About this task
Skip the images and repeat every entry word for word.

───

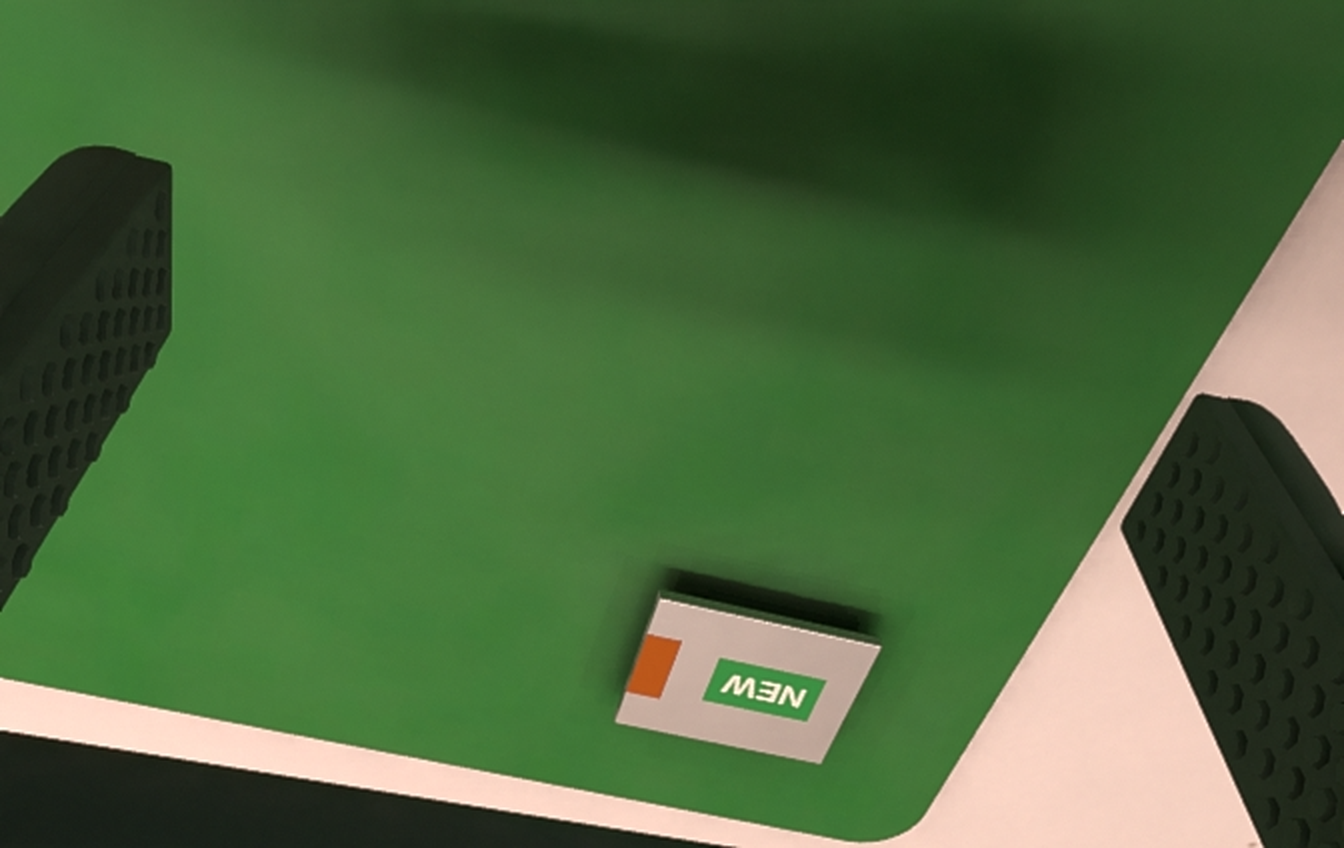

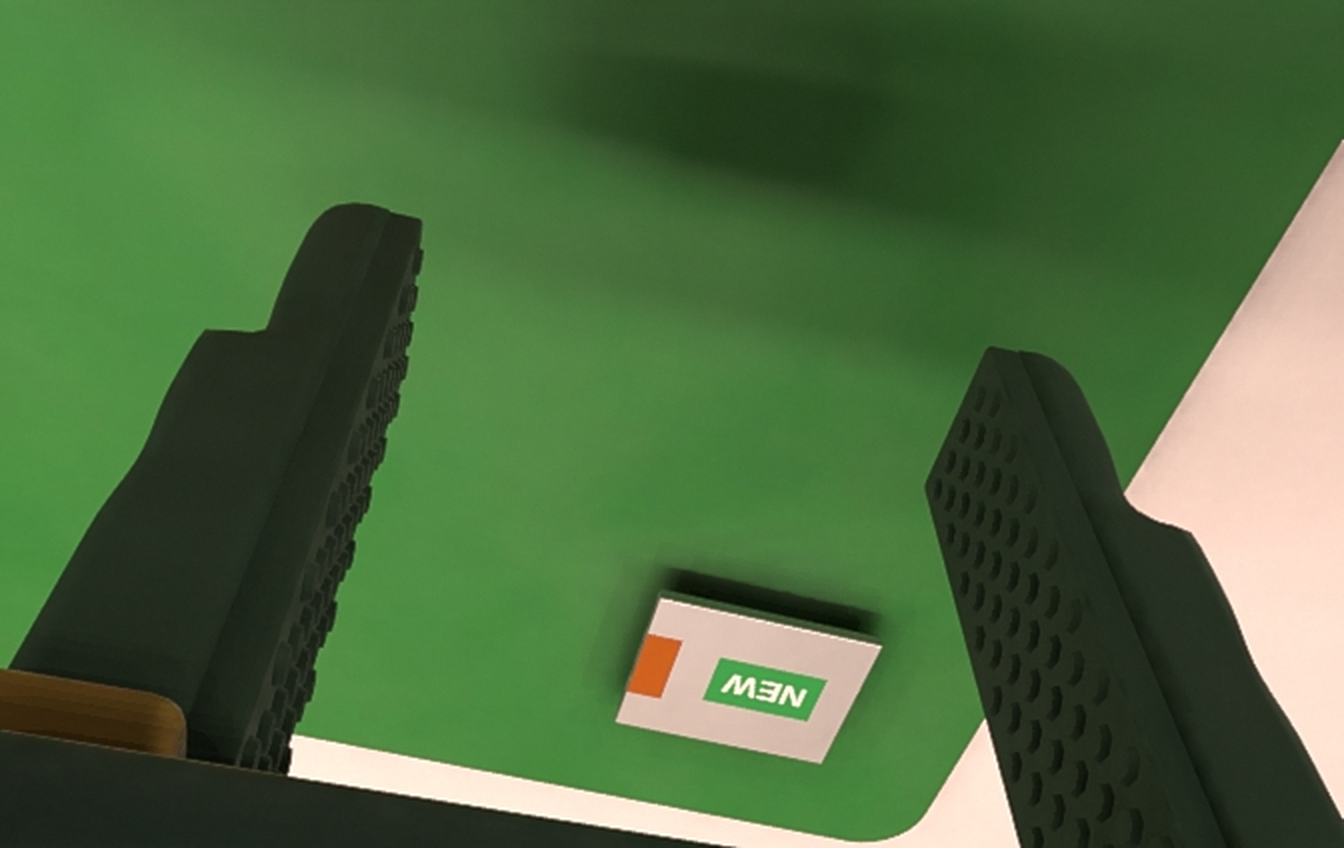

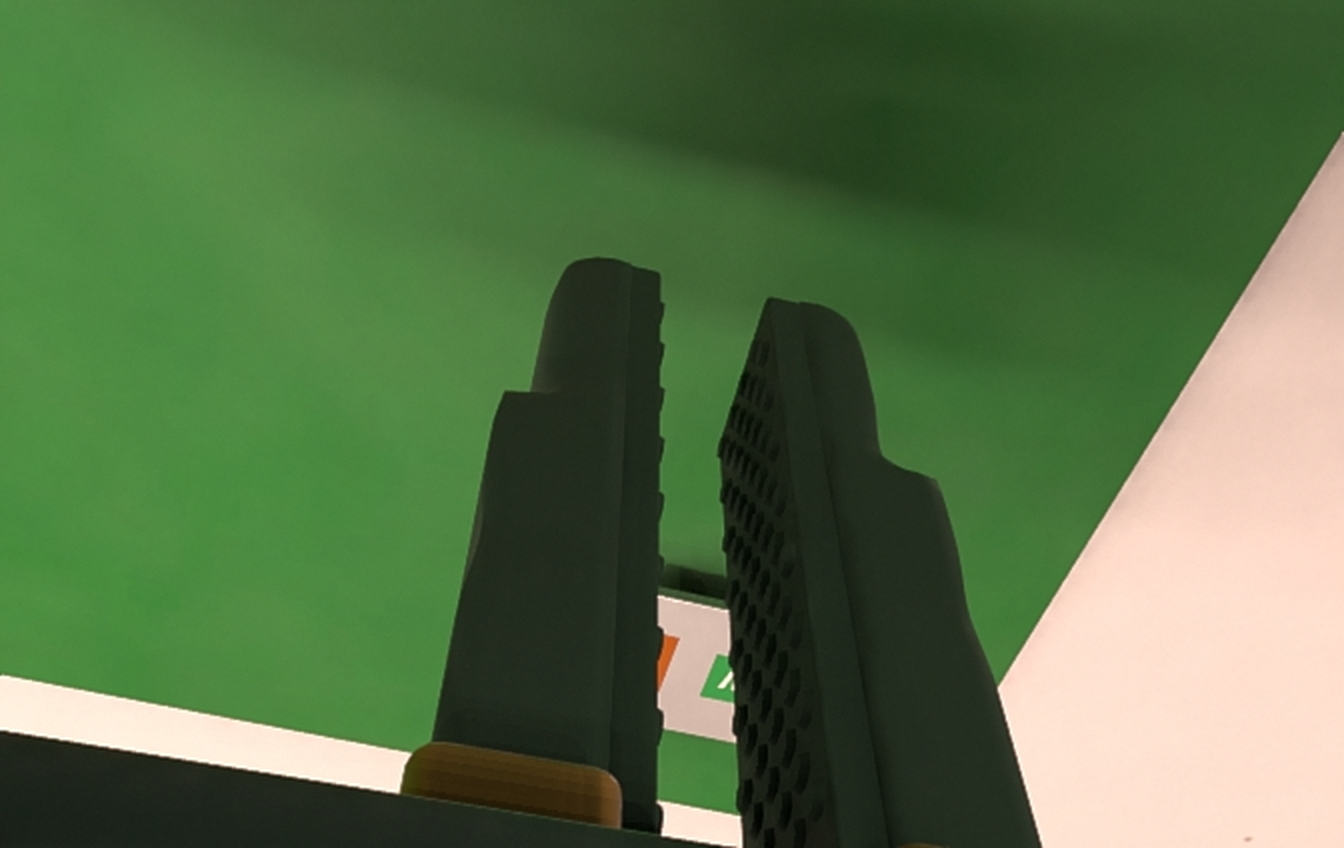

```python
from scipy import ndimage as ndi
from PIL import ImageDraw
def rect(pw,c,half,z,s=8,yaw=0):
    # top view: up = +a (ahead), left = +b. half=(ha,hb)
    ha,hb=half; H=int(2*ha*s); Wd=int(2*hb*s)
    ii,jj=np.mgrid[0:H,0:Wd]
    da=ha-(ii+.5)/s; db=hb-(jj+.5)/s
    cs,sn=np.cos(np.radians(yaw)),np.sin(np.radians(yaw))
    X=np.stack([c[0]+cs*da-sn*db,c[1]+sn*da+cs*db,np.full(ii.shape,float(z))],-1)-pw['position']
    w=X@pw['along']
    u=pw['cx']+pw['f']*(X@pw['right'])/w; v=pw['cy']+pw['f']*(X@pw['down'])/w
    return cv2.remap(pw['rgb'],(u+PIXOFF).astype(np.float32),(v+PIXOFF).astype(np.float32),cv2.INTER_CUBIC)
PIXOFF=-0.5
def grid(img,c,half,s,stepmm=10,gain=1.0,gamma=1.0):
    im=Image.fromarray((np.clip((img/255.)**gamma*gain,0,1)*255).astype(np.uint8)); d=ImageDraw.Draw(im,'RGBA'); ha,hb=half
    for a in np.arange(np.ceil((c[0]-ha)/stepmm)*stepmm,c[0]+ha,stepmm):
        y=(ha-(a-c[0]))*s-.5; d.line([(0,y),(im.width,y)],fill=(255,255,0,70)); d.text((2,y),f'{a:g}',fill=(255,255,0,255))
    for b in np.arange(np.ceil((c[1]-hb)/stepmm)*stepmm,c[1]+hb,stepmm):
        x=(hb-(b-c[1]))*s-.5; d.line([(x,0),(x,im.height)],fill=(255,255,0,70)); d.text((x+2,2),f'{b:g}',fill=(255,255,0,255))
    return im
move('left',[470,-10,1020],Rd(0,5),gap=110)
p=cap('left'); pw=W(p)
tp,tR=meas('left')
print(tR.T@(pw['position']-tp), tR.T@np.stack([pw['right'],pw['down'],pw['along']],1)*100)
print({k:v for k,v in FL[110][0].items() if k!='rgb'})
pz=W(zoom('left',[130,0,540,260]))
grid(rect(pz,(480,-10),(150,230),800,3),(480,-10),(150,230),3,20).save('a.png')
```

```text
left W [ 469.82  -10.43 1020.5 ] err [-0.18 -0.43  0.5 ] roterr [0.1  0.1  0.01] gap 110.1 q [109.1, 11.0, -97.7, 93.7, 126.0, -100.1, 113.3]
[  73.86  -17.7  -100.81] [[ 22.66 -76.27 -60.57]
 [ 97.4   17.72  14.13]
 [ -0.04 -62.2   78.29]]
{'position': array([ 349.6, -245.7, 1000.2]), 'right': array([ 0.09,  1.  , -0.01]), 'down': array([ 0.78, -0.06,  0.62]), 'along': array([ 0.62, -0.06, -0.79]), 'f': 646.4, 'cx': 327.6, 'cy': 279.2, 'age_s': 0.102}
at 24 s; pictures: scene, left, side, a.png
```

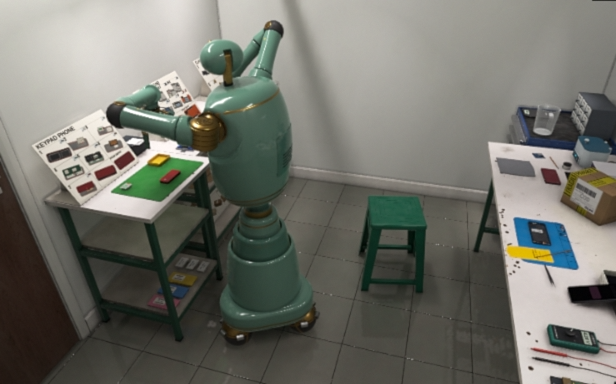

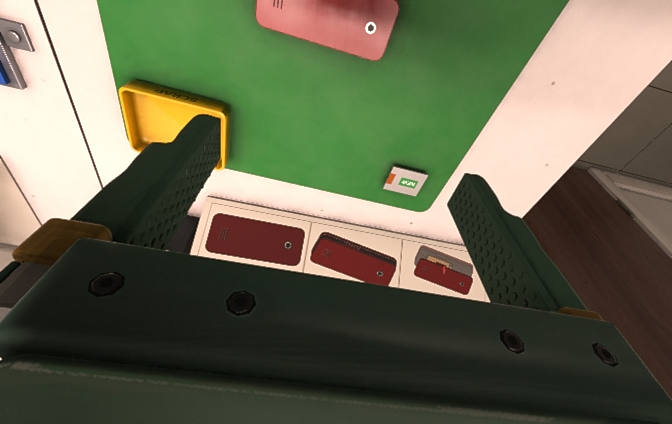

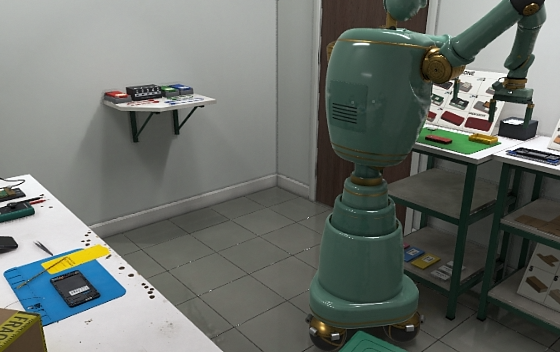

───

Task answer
```python
from scipy import ndimage as ndi
from PIL import ImageDraw
def rect(pw,c,half,z,s=8,yaw=0):
    # top view: up = +a (ahead), left = +b. half=(ha,hb)
    ha,hb=half; H=int(2*ha*s); Wd=int(2*hb*s)
    ii,jj=np.mgrid[0:H,0:Wd]
    da=ha-(ii+.5)/s; db=hb-(jj+.5)/s
    cs,sn=np.cos(np.radians(yaw)),np.sin(np.radians(yaw))
    X=np.stack([c[0]+cs*da-sn*db,c[1]+sn*da+cs*db,np.full(ii.shape,float(z))],-1)-pw['position']
    w=X@pw['along']
    u=pw['cx']+pw['f']*(X@pw['right'])/w; v=pw['cy']+pw['f']*(X@pw['down'])/w
    return cv2.remap(pw['rgb'],(u+PIXOFF).astype(np.float32),(v+PIXOFF).astype(np.float32),cv2.INTER_CUBIC)
PIXOFF=-0.5
def grid(img,c,half,s,stepmm=10,gain=1.0,gamma=1.0):
    im=Image.fromarray((np.clip((img/255.)**gamma*gain,0,1)*255).astype(np.uint8)); d=ImageDraw.Draw(im,'RGBA'); ha,hb=half
    for a in np.arange(np.ceil((c[0]-ha)/stepmm)*stepmm,c[0]+ha,stepmm):
        y=(ha-(a-c[0]))*s-.5; d.line([(0,y),(im.width,y)],fill=(255,255,0,70)); d.text((2,y),f'{a:g}',fill=(255,255,0,255))
    for b in np.arange(np.ceil((c[1]-hb)/stepmm)*stepmm,c[1]+hb,stepmm):
        x=(hb-(b-c[1]))*s-.5; d.line([(x,0),(x,im.height)],fill=(255,255,0,70)); d.text((x+2,2),f'{b:g}',fill=(255,255,0,255))
    return im
move('left',[470,-10,1020],Rd(0,5),gap=110)
p=cap('left'); pw=W(p)
tp,tR=meas('left')
print(tR.T@(pw['position']-tp), tR.T@np.stack([pw['right'],pw['down'],pw['along']],1)*100)
print({k:v for k,v in FL[110][0].items() if k!='rgb'})
pz=W(zoom('left',[130,0,540,260]))
grid(rect(pz,(480,-10),(150,230),800,3),(480,-10),(150,230),3,20).save('a.png')
```

```text
left W [ 469.82  -10.43 1020.5 ] err [-0.18 -0.43  0.5 ] roterr [0.1  0.1  0.01] gap 110.1 q [109.1, 11.0, -97.7, 93.7, 126.0, -100.1, 113.3]
[  73.86  -17.7  -100.81] [[ 22.66 -76.27 -60.57]
 [ 97.4   17.72  14.13]
 [ -0.04 -62.2   78.29]]
{'position': array([ 349.6, -245.7, 1000.2]), 'right': array([ 0.09,  1.  , -0.01]), 'down': array([ 0.78, -0.06,  0.62]), 'along': array([ 0.62, -0.06, -0.79]), 'f': 646.4, 'cx': 327.6, 'cy': 279.2, 'age_s': 0.102}
at 24 s; pictures: scene, left, side, a.png
```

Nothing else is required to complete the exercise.